The Czech Embassy in collaboration with the National Museum of the Czech Republic presents this reception honoring the late Czechoslovak President Edvard Benes and first lady Hana Benesova, during which time the National Museum will receive significant historical items from the first family that will be on the display at the embassy. The program also includes a presentation on the recently released book "Bohemia on Records: Early Czech Sound Recordings in the United States" by Filip Sir.

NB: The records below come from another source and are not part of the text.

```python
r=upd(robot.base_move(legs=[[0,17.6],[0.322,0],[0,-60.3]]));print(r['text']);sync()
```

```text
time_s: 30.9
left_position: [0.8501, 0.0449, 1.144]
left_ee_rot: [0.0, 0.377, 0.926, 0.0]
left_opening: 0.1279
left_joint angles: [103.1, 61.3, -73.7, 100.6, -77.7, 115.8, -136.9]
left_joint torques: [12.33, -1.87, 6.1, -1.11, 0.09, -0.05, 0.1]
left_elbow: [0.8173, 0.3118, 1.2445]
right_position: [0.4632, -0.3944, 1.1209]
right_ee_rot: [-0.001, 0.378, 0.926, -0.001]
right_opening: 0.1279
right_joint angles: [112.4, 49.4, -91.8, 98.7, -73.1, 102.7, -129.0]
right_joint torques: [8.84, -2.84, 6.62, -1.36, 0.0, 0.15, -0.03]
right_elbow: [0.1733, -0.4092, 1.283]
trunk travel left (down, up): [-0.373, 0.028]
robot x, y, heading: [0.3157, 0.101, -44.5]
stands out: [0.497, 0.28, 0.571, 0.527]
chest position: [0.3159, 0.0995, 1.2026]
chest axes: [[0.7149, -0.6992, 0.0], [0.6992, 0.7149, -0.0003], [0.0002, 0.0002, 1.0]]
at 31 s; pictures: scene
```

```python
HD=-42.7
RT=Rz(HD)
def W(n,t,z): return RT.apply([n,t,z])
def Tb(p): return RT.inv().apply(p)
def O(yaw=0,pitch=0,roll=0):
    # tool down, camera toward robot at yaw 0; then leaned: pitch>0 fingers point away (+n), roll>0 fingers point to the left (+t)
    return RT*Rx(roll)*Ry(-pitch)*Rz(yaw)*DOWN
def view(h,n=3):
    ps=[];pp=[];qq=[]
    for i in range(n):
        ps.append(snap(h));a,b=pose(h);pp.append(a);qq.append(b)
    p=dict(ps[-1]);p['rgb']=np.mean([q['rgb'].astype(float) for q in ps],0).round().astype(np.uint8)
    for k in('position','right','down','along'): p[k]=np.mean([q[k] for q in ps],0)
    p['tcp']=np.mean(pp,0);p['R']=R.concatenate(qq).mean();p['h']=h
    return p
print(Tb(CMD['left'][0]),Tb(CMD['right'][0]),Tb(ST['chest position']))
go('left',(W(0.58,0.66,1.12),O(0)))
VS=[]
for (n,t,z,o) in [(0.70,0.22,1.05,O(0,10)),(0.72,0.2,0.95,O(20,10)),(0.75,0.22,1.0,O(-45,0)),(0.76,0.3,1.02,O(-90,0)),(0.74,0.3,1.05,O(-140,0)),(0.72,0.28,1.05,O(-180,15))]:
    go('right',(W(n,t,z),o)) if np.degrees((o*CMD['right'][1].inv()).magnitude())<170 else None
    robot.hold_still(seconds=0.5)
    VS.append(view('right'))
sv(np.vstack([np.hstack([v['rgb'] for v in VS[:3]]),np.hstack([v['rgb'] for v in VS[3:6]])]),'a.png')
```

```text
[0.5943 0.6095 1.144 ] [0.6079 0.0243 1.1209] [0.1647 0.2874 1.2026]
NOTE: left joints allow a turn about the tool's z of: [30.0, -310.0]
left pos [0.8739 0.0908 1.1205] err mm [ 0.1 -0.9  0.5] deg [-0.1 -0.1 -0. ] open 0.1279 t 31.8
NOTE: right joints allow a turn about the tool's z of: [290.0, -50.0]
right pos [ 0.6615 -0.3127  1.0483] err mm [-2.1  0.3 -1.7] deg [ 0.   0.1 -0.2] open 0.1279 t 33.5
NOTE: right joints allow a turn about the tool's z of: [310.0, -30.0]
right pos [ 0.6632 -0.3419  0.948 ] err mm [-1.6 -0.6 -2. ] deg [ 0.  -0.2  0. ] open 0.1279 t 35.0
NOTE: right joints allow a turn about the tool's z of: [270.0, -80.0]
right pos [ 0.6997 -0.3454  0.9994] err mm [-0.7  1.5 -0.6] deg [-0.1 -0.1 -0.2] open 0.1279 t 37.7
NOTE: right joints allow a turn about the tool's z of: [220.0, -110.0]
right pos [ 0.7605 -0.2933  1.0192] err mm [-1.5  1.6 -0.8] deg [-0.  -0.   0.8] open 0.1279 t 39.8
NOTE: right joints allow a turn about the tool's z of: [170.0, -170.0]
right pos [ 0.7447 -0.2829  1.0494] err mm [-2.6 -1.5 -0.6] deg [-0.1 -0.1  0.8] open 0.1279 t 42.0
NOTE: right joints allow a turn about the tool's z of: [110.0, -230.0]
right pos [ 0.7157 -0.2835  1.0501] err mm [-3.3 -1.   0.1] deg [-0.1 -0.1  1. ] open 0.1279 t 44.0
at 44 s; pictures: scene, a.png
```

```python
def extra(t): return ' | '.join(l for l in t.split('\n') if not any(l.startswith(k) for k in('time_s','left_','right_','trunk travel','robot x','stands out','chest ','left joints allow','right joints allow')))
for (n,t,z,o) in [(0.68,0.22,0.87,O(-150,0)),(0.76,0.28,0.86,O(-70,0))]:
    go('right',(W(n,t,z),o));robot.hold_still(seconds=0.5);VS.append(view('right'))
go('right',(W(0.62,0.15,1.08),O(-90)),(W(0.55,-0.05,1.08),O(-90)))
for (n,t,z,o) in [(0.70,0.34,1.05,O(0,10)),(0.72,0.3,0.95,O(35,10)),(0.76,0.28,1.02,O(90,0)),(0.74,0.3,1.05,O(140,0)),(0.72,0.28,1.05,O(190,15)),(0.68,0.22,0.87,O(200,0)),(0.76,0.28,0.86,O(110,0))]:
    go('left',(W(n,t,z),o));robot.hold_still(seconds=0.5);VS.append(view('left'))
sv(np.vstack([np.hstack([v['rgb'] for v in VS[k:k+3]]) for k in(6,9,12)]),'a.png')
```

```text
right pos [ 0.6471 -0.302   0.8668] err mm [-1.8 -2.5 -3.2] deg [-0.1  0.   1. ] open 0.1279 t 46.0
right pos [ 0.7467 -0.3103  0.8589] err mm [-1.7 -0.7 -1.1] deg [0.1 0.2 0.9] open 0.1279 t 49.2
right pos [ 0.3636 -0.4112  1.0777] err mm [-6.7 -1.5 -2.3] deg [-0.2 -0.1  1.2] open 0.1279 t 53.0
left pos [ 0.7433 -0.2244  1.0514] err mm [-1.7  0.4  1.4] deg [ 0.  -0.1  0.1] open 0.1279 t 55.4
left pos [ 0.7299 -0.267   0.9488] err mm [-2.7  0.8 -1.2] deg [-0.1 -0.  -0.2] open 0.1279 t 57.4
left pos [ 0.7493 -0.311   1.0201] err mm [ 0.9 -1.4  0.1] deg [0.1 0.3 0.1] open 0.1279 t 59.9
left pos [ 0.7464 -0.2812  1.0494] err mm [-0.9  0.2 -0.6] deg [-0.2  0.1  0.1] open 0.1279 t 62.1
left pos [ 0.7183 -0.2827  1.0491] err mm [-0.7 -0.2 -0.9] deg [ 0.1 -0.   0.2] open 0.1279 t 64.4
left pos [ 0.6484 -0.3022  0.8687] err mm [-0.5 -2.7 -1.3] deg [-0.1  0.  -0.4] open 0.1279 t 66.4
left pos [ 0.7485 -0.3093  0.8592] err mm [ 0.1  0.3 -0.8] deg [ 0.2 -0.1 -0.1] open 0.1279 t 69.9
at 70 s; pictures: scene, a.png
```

Embassy of the Czech Republic


May 3 to June 21

Korean Craft: Yesterday and Today

This exhibition pairs traditional and modern Korean craft arts to evoke both classical sensibilities and clean, contemporary style. Divided into three parts, "Korean Craft" sheds light on the distinct lines and colors embedded in a variety of Korean handicrafts. Complementary aesthetics emerge from bringing together these diverse forms, such as handmade wooden furniture, vibrant costumes and textiles, and elegant household ceramics. This unique exhibition brings together rare historical artifacts from the collection of the Sookmyung Women's University Museum, including items used in the daily lives of the Sadaebu, the ruling elite class who dominated Korean political and cultural life during the evocative Joseon Dynasty period from the 15th to the 20th centuries, as well as reconstructed and reimagined works by modern craft artists.

Korean Cultural Center


Through May 3

On the Move

When people travel, their private and public spaces overlap. Paths cross and people with different destinations and motivations see their lives intertwined in ways clear as well as subtle, for times periods both extensive and brief. This exhibition explores the connective bonds between individual and collective experiences. Photographs by Juana Barreto Yampey, Helena Giestas and Olivia Vivanco invite visitors to reflect on the continuous movement of people from place to place, walking a blurred line where private and public spaces and experiences overlap.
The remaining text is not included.